The current A4, A5, A6, A7, A8, Q5 use MLB (modular longitudinal matrix); the VW Touareg, Audi Q7, and Porsche Cayenne use a derivative of the previous generation. The Panamera is based off the Cayenne (they’re built on the same line from the same parts), though Porsche likes to claim it’s a separate unique platform – a unique derivative. The next generation Audi Q7, VW Touareg, Porsche Cayenne and the upcoming Audi Q6 & Q8, Porsche Cajun & Macan and Bentley Falcon will all also use MLB. Additionally, there are other vehicles such as an A9 rumored.
The Bentley Continental flying spur; GTC and VW Phaeton use a platform that is related to the previous generation A8; the main difference is the A8 is extensively Aluminum. The Phaeton is a VW in name only; it lives due to Piëch’s ego.

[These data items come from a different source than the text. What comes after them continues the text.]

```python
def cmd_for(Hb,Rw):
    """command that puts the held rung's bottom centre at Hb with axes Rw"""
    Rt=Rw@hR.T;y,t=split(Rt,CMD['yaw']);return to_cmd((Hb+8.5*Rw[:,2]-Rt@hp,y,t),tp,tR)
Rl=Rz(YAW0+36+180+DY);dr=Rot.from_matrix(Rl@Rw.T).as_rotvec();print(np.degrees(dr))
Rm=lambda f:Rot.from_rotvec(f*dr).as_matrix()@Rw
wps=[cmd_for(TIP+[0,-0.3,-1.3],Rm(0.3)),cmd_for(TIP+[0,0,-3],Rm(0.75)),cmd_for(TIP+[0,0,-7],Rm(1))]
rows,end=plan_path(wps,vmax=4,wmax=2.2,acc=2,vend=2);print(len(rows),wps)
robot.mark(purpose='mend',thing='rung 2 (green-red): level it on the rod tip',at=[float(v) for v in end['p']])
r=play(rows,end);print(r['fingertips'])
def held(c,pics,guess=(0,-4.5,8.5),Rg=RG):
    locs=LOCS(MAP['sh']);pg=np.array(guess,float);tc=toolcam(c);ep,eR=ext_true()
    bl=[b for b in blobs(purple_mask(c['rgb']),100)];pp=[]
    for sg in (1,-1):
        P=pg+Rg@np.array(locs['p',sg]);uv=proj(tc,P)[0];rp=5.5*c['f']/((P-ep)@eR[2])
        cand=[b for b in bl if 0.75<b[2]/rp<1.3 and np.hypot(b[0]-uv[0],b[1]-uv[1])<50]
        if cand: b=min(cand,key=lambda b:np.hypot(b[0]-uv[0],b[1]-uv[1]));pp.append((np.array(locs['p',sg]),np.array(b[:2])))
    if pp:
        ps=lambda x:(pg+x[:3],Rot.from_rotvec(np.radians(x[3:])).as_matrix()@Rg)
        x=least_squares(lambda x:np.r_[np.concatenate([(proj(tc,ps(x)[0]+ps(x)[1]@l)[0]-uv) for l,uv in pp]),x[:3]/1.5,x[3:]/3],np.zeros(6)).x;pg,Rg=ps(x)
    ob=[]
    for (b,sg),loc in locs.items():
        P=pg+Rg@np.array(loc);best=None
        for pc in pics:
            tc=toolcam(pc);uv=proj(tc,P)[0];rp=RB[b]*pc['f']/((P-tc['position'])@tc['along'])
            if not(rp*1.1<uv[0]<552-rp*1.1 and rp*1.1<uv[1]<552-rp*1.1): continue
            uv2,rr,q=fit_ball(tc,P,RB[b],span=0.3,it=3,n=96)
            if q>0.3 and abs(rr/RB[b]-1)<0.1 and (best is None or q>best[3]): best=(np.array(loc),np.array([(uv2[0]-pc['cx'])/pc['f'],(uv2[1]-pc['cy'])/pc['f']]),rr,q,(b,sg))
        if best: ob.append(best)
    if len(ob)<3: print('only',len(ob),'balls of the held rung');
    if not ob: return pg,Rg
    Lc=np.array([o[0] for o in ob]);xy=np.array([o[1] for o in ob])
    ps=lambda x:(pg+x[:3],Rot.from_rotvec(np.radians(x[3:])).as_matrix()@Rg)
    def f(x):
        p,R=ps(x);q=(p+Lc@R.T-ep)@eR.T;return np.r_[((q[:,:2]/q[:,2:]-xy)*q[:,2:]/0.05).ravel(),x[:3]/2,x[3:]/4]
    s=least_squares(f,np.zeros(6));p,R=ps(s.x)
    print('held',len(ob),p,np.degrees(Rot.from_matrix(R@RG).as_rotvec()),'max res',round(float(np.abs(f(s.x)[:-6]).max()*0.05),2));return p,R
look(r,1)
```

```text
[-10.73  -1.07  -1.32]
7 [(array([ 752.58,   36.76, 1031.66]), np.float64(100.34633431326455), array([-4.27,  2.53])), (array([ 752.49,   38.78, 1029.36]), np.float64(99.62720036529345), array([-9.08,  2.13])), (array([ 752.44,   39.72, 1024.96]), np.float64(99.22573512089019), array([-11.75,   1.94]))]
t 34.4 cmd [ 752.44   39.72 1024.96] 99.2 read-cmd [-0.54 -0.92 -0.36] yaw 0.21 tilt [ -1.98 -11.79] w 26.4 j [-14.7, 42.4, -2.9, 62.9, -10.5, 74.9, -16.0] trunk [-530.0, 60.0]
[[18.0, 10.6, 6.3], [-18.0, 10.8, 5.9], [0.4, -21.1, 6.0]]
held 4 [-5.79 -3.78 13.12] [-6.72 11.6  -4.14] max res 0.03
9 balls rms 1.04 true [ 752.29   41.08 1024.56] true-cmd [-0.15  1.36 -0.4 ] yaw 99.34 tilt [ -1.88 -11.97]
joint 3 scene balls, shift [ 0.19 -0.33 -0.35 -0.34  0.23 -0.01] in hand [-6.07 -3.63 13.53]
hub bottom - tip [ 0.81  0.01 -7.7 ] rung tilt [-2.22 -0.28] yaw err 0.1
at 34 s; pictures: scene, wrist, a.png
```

In consideration of the above how is Lincoln’s approach to building its vehicles off D3/D4 (Taurus &MKS/Flex & Explorer, Lincoln MKT); CD3 (Edge & Lincoln MKX); CD4 (Fusion & MKZ) and C (Focus, Escape, Grand C-max and coming Lincoln CUV) similar to Audi? Audi only uses transverse VW volume platforms for the A1, A3, TT and Q3.

PS. I forgot to include the VW Touareg, a relative of the Q7 and Cayenne, in my original post.
talencora
Based on your discussion above, both Ford and VW share platforms across their brands (by the way the CD4 also underpins the European Ford Mondeo).  Given that Ford works at a financial competitive disadvantage with the world's other major auto manufacturers (given the mistakes of the past by Nasser, and the Company's refusal of taxpayer bailout money; something for which the Company should be admired), they have done relatively well with their recent product development for Lincoln (though this was at the expense of the demise of Mercury).  Quite frankly, I think the 2013 MKZ is a good start for Lincoln's return.  Also, I think that Piëch’s ego will eventually send VW down the road of GM, given that he desires to be the emporer of the world's largest auto maker that he hopes VW will become.  Economies of scale is an important concept to which egocentric automakers should pay greater attention.